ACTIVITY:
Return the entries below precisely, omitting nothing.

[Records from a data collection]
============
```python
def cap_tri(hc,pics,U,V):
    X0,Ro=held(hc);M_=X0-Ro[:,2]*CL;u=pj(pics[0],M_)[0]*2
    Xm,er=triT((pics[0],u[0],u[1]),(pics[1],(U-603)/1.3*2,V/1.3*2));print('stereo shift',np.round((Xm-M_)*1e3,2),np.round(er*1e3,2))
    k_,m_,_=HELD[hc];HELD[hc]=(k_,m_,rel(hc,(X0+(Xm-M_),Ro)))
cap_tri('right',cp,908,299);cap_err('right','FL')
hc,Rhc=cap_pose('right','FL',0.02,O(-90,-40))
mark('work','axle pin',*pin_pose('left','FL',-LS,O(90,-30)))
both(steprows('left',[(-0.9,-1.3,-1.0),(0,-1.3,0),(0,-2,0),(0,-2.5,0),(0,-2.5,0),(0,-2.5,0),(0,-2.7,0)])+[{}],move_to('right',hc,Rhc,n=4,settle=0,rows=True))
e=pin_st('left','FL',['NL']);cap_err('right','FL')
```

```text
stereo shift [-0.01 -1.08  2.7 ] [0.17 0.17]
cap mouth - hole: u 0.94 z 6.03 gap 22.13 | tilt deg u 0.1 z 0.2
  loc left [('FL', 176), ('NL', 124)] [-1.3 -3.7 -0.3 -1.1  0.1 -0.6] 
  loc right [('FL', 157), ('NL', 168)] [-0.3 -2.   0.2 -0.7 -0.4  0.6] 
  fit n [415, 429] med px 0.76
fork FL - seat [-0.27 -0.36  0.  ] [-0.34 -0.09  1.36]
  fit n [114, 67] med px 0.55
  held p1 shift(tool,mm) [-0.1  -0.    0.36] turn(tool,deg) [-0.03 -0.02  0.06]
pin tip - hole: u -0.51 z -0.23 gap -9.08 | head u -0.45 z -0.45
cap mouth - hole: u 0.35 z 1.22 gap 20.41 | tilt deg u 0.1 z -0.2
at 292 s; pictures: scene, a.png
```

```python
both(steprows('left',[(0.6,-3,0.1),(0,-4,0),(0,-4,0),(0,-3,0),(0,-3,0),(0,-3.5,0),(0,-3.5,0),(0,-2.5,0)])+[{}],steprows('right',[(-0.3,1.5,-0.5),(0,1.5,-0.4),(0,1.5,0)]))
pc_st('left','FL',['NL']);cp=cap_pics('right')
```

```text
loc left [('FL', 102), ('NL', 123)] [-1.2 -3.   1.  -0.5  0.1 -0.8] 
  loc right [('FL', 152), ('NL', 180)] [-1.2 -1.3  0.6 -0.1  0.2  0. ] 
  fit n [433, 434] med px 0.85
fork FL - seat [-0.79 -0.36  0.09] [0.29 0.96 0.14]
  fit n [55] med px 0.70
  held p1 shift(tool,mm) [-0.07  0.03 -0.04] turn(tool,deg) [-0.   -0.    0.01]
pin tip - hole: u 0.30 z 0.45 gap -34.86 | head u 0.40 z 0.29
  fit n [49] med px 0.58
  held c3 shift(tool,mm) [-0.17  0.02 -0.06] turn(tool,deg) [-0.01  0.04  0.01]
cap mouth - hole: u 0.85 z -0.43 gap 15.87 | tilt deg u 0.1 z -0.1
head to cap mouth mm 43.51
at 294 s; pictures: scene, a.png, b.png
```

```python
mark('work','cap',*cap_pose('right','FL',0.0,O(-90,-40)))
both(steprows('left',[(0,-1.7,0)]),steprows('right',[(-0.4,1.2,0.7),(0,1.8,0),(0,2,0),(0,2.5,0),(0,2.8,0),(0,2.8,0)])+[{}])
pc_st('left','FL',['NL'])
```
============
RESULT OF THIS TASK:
```python
def cap_tri(hc,pics,U,V):
    X0,Ro=held(hc);M_=X0-Ro[:,2]*CL;u=pj(pics[0],M_)[0]*2
    Xm,er=triT((pics[0],u[0],u[1]),(pics[1],(U-603)/1.3*2,V/1.3*2));print('stereo shift',np.round((Xm-M_)*1e3,2),np.round(er*1e3,2))
    k_,m_,_=HELD[hc];HELD[hc]=(k_,m_,rel(hc,(X0+(Xm-M_),Ro)))
cap_tri('right',cp,908,299);cap_err('right','FL')
hc,Rhc=cap_pose('right','FL',0.02,O(-90,-40))
mark('work','axle pin',*pin_pose('left','FL',-LS,O(90,-30)))
both(steprows('left',[(-0.9,-1.3,-1.0),(0,-1.3,0),(0,-2,0),(0,-2.5,0),(0,-2.5,0),(0,-2.5,0),(0,-2.7,0)])+[{}],move_to('right',hc,Rhc,n=4,settle=0,rows=True))
e=pin_st('left','FL',['NL']);cap_err('right','FL')
```

```text
stereo shift [-0.01 -1.08  2.7 ] [0.17 0.17]
cap mouth - hole: u 0.94 z 6.03 gap 22.13 | tilt deg u 0.1 z 0.2
  loc left [('FL', 176), ('NL', 124)] [-1.3 -3.7 -0.3 -1.1  0.1 -0.6] 
  loc right [('FL', 157), ('NL', 168)] [-0.3 -2.   0.2 -0.7 -0.4  0.6] 
  fit n [415, 429] med px 0.76
fork FL - seat [-0.27 -0.36  0.  ] [-0.34 -0.09  1.36]
  fit n [114, 67] med px 0.55
  held p1 shift(tool,mm) [-0.1  -0.    0.36] turn(tool,deg) [-0.03 -0.02  0.06]
pin tip - hole: u -0.51 z -0.23 gap -9.08 | head u -0.45 z -0.45
cap mouth - hole: u 0.35 z 1.22 gap 20.41 | tilt deg u 0.1 z -0.2
at 292 s; pictures: scene, a.png
```

```python
both(steprows('left',[(0.6,-3,0.1),(0,-4,0),(0,-4,0),(0,-3,0),(0,-3,0),(0,-3.5,0),(0,-3.5,0),(0,-2.5,0)])+[{}],steprows('right',[(-0.3,1.5,-0.5),(0,1.5,-0.4),(0,1.5,0)]))
pc_st('left','FL',['NL']);cp=cap_pics('right')
```

```text
loc left [('FL', 102), ('NL', 123)] [-1.2 -3.   1.  -0.5  0.1 -0.8] 
  loc right [('FL', 152), ('NL', 180)] [-1.2 -1.3  0.6 -0.1  0.2  0. ] 
  fit n [433, 434] med px 0.85
fork FL - seat [-0.79 -0.36  0.09] [0.29 0.96 0.14]
  fit n [55] med px 0.70
  held p1 shift(tool,mm) [-0.07  0.03 -0.04] turn(tool,deg) [-0.   -0.    0.01]
pin tip - hole: u 0.30 z 0.45 gap -34.86 | head u 0.40 z 0.29
  fit n [49] med px 0.58
  held c3 shift(tool,mm) [-0.17  0.02 -0.06] turn(tool,deg) [-0.01  0.04  0.01]
cap mouth - hole: u 0.85 z -0.43 gap 15.87 | tilt deg u 0.1 z -0.1
head to cap mouth mm 43.51
at 294 s; pictures: scene, a.png, b.png
```

```python
mark('work','cap',*cap_pose('right','FL',0.0,O(-90,-40)))
both(steprows('left',[(0,-1.7,0)]),steprows('right',[(-0.4,1.2,0.7),(0,1.8,0),(0,2,0),(0,2.5,0),(0,2.8,0),(0,2.8,0)])+[{}])
pc_st('left','FL',['NL'])
```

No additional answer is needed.